Documentaire sur France culture du 3 au 6 avril à 17 h 03

Adolf Hitler et, à sa droite, Joseph Goebbels, le 10 juillet 1938 à Munich alors qu’ils visitent une exposition consacrée à«  l’art aryen ». | ASSOCIATED PRESS

Alors que le 18 juillet 1937, à Munich, la Maison de l’art allemand est inaugurée en grande pompe au travers d’une exposition consacrée aux chefs-d’œuvre les plus « purs » de la culture germanique s’ouvre le lendemain, en un parfait contrepoids jusque dans la scénographie qui distille l’idée de désordre et de dégoût, une exposition consacrée à l’« art dégénéré ».

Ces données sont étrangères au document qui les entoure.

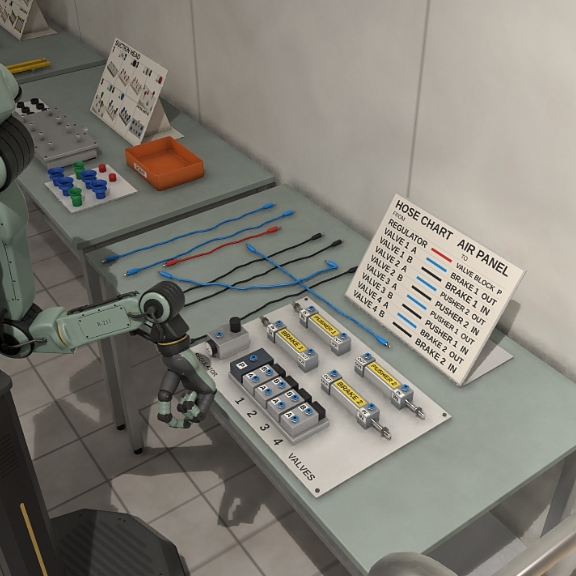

Même s’il ne s’agit pas de la première manifestation de cette nature – dès 1934, d’autres se sont tenues en Allemagne –, celle-ci est sans conteste la plus importante. Fruit d’une vaste opération à laquelle participèrent sans résistance tous les musées allemands, cette exposition présente près de 700 œuvres – sur les 20 000 saisies – issues de tous les courants de l’art moderne, honni des nazis : dadaïsme, cubisme, impressionnisme, surréalisme… Gratuite, cette « exposition de la honte » ou ce « musée des horreurs », qui vise à (ré)éduquer le regard des Allemands par le mépris et le rejet, va circuler durant quatre ans dans tout le pays et recevoir près de 3 millions de visiteurs.

Des interlocuteurs de référence

C’est par cette exposition propagandiste que Christine Lecerf, germaniste et spécialiste de littérature autrichienne, a choisi de commencer une passionnante série documentaire, en quatre volets, consacrée à la politique des nazis en matière d’art.

Riche et captivante – voire même émouvante dans l’ultime volet consacré à la question des restitutions –, la haute qualité de cette série tient dans le choix des intervenants dont, pour nombre d’entre eux, les travaux font référence. Que l’on pense à l’historien du nazisme Johann Chapoutot (La Loi du sang. Penser et agir en nazi, Gallimard, 2014), à l’historien d’art Eric Michaud, auteur notamment d’Un art de l’éternité. L’image et le temps du national-socialisme (Folio, 432 pages, 7,70 euros), ou encore à Birgit Schwartz, historienne d’art, spécialiste d’Hitler.

L’autre grande qualité de la série réside dans la manière dont Christine Lecerf articule ces interventions entre l’analyse du discours sur l’art des nazis et la mise en œuvre de leur politique. Partant de la double exposition de 1937, à travers laquelle sont détaillés les fondements théoriques mais aussi les canons de l’esthétique national-socialiste (ce « goût petit-bourgeois qui témoigne de l’échec des nazis à créer de l’art nouveau », souligne l’historien Christian Furhmeister), la productrice se penche tout naturellement sur Hitler – artiste raté qui se considère comme un génie méconnu (idée répandue chez d’autres dignitaires nazis tel Goebbels) – et le lien étroit qu’il noue entre art et pouvoir, en particulier pour façonner les masses. « Le national-socialisme, l’idéologie de la race créatrice », résume Eric Michaud.

Une idéologie qui sélectionne, détruit et spolie les hommes et les objets dans une saisissante similitude. Dès l’annexion de l’Autriche en 1938, le pillage s’organise avant de se généraliser à l’ensemble des territoires occupés, ouvrant « une zone grise » dans laquelle les marchands d’art, mais pas seulement, vont jouer un rôle non négligeable.

Une « zone » sur laquelle, contrairement à l’Autriche ou à l’Allemagne, la France ne semble pas avoir fait toute la lumière, ainsi que le relève durement Birgit Schwartz ou Emmanuelle Pollack, historienne, spécialiste du pillage de l’art en France, qui traque, non sans difficulté, les œuvres douteuses qui s’exposent aujourd’hui encore. Et qui laisse entrouverte une douloureuse et pernicieuse blessure mémorielle.

Christine Rousseau

L’Art dégénéré, de Christine Lecerf (4 x 55 min). Du 3 au 6 avril, de 17 h 03 à 18 heures, sur France Culture.